In addition, China has repeatedly leveraged the flexibility of having sustained distant sea antipiracy operations to contribute to other security initiatives. In March 2011, a frigate from the 7th escort taskforce helped with the evacuation of Chinese citizens from Libya. A ship serving in the PLAN’s 16th taskforce was temporarily excused from antipiracy operations to help escort Danish and Norwegian ships transporting chemical weapons out of Syria. Last year, the 17th escort taskforce departed China ten days early to assist the search party in the aftermath of Malaysian Airlines Flight 370’s disappearance off Malaysia. Most recently, all three vessels from the 19th taskforce ceased escort operations entirely for 109 hours to evacuate Chinese citizens, and at least ten foreign countries, from Yemen (see China Brief, April 3). In short, well into year seven, Beijing’s multiyear presence off Somalia affords it a multitude of chances to contribute to widely recognized international maritime security initiatives. The international community should welcome such positive contributions.

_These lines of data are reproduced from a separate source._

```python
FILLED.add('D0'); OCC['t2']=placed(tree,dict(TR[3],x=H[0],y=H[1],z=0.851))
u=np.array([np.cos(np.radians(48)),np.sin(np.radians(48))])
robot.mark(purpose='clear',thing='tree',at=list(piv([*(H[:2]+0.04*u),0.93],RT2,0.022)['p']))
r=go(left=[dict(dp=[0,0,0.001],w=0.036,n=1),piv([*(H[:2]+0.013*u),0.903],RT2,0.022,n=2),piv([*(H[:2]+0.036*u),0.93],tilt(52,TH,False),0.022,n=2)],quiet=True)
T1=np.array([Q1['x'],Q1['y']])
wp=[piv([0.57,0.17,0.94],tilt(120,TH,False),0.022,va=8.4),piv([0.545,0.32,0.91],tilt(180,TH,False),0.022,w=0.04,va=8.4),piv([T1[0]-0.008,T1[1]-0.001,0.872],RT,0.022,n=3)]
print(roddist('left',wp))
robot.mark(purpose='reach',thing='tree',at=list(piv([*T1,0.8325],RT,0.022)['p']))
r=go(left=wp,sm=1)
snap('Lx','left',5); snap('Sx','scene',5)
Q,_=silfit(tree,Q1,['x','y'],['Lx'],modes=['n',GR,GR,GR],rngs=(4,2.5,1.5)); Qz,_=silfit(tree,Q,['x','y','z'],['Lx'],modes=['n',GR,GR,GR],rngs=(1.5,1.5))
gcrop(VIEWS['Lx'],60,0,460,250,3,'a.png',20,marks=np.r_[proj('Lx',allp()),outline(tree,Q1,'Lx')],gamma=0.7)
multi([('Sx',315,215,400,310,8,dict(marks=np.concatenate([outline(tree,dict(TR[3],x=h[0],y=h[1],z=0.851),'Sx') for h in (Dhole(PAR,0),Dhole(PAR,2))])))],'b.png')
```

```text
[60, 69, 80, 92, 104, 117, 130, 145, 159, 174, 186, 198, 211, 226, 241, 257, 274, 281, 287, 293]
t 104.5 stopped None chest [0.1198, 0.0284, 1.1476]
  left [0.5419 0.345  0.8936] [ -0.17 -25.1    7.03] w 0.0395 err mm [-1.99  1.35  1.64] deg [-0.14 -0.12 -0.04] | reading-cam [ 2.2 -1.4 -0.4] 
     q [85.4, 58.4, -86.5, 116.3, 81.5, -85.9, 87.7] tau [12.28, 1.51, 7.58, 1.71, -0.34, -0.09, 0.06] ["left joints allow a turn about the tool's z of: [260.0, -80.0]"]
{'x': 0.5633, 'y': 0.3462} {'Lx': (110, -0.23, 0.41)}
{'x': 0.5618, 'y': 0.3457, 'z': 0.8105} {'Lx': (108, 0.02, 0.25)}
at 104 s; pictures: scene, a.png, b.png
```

Antipiracy and China’s Global Naval Presence

These experiences make the eventual end of international antipiracy efforts off Somalia all the more intriguing for China. Multinational antipiracy efforts led by the North Atlantic Treaty Organization (NATO) and the European Union, for instance, are scheduled to run at least through December 2016. While there is no public consensus on when various navies will withdraw from the region, the cross-national mission is arguably becoming less valuable. Multilateral naval patrols and escorts, as opposed to other approaches such as land-based strikes against pirate bases, has been and remains an expensive approach with little execution or long-term impact. Oceans Beyond Piracy estimates that in 2013 the international community spent over $3 billion on antipiracy, over $130 million for every attack thwarted. Naval operations presumably represent a large subcomponent of this aggregate estimate. Much debate exists on whether the naval missions CTF 151 (China’s affiliation), NATO’s Ocean Shield and EUNAVFOR (“the big three”) will terminate or scale back operations after 2016, given the decline in successful attacks by pirates.

Logistical requirements for antipiracy off Somalia likewise confront Chinese decision-makers. The Gulf of Aden is over 4,000 nautical miles from China’s eastern coast and takes between 10 and 14 days for escort taskforces to sail there, meaning a round-trip voyage requires nearly a month. Beijing’s most pressing, challenging naval requirements remain centered on the East and South China Seas.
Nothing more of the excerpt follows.